You must do the things you think you cannot do.
Eleanor Roosevelt

Friday, August 26, 2011

Not thrilled about my new neighbor

This morning Hank was in the kitchen minding his beeswax while eating his breakfast when he started frantically motioning for me to 'come here *now*' I walked over to see a hawk on our deck.

It's times like this that make me wish I carried my camera on my neck 24/7. I tippy toed to get my camera and by the time I returned the hawk flew to a tree just off the deck.

I apologize in advance for the picture quality...our back door is covered in dog slobber and the kids' hand prints.

I looked in my Peterson and Audobon guides, and I looked online. It looks to me like either a Sharp-shinned or Cooper's Hawk.  We actually saw this guy sitting on our fence earlier this week.

Eyeballin' my babies

Some folks may think it's cool to have a hawk visitor; I am *not* thrilled. Both birds tend to eat song birds like Jays or robins while a Cooper's Hawk will eat small mammals if the food supply requires it. Or maybe my chickens....

If you're my friend on Facebook then you've heard about my bear woes. Yep, a bear has been spotted on our near our property a few times.

The bear is an anomaly. He came off the mountain looking for food, didn't find here so he moved on- well, no sightings in a while so we're guessing he moved on.

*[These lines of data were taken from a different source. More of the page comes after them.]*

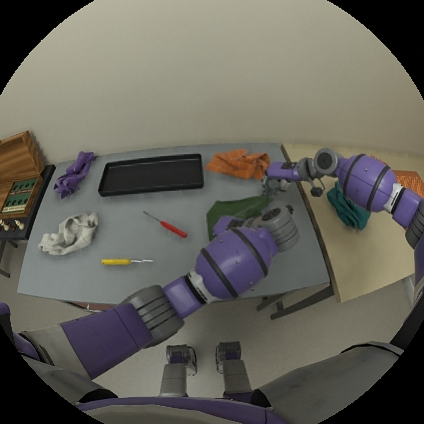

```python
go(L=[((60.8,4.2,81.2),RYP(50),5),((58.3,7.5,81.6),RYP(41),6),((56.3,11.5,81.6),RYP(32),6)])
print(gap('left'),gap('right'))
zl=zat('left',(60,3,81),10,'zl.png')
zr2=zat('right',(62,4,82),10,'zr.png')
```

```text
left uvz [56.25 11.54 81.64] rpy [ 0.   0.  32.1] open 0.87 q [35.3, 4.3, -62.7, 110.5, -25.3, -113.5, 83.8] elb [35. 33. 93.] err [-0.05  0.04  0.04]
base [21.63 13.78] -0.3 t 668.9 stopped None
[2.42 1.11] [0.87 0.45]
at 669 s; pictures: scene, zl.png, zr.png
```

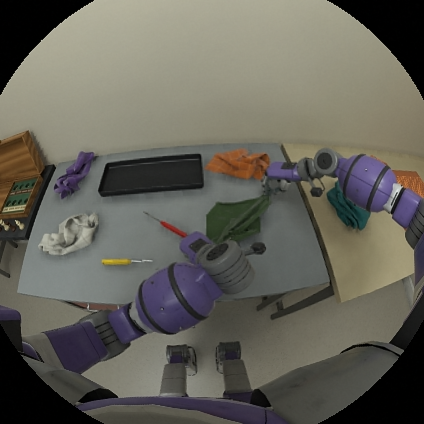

The hawks however, have changed their migrating habits over the years. Instead of 'going south' they're hanging out at bird feeders for easy food. We're bird watching geeks, and I'm not excited about the idea of some stinkin' [though beautiful] hawk eating all the birds we'd like watch.

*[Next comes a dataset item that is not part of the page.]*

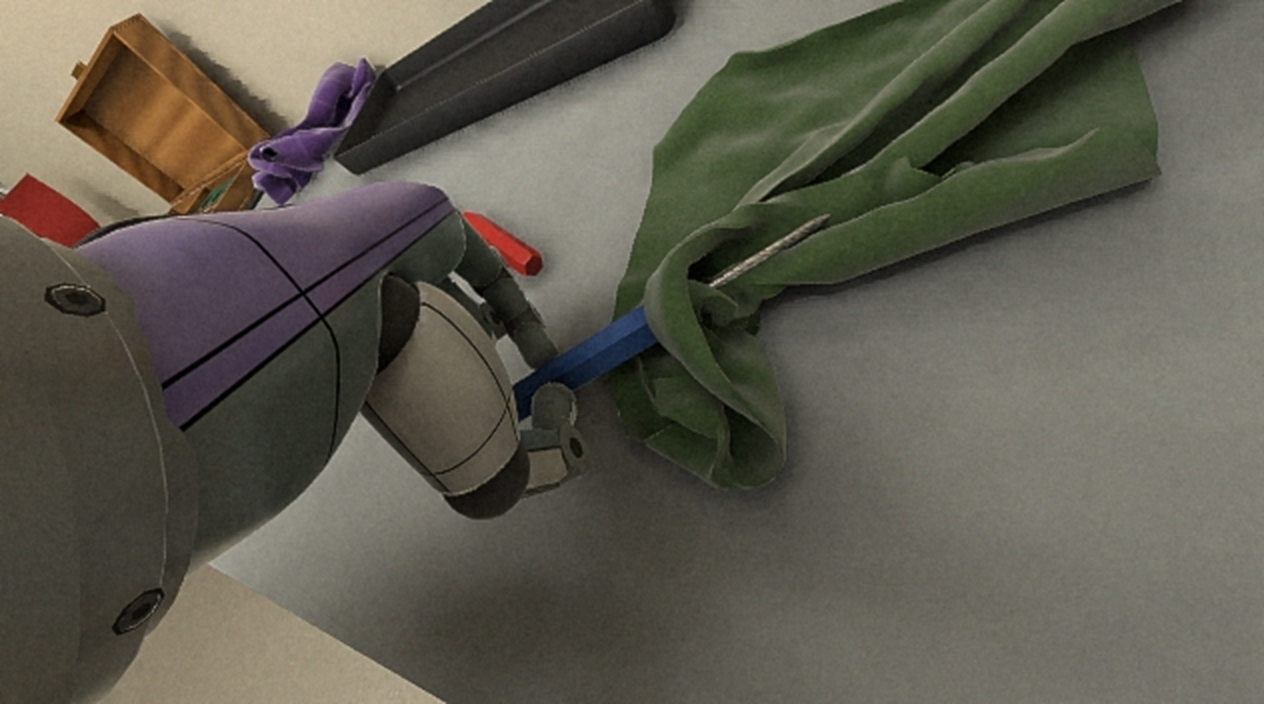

We're going to have to do some reading to figure what we can do to safely and legally discourage our new neighbor from taking up residence here.

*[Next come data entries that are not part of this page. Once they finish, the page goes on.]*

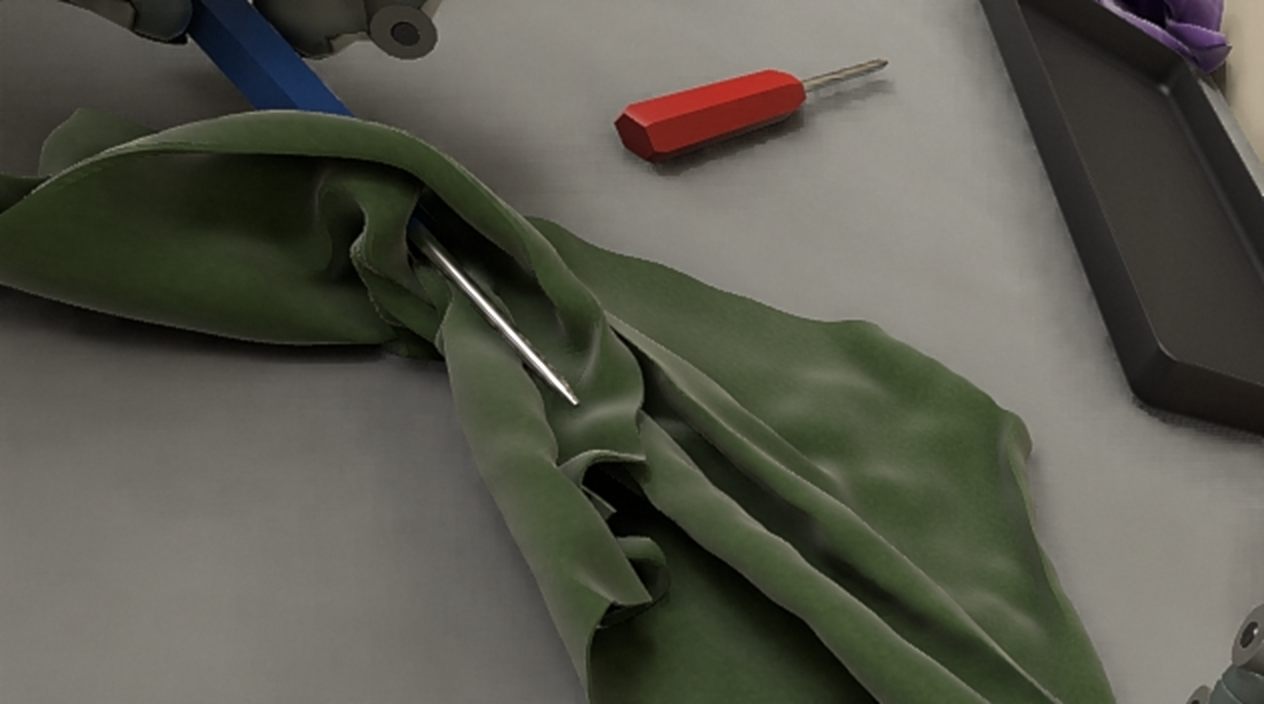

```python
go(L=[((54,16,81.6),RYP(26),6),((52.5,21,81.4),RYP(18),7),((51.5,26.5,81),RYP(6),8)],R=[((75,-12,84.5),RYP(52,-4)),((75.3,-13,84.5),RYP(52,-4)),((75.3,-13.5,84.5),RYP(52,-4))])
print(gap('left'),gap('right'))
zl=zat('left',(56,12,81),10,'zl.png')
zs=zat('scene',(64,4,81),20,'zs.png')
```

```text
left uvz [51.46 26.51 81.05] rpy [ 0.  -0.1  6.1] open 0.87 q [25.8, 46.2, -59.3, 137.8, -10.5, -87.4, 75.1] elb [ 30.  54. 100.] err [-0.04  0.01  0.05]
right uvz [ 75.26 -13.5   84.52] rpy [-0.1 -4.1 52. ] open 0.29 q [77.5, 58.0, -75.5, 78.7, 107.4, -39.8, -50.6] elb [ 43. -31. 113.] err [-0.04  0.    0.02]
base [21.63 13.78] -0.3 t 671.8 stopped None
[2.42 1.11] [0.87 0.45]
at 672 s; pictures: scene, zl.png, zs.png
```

Remember Mr Hawk, chickens are friends, not food!

1 comment:

Lenswyf said...

Hmmm... They do wreak havoc. Our neighbors here had a Coopers Hawk nesting in their giant oak tree. Bunnies weren't an issue the gardens that year--I guess that was a good thing. And most of the neighbors discovered that if they moved their bird feeders under an overhang, the birds continued to visit regularly.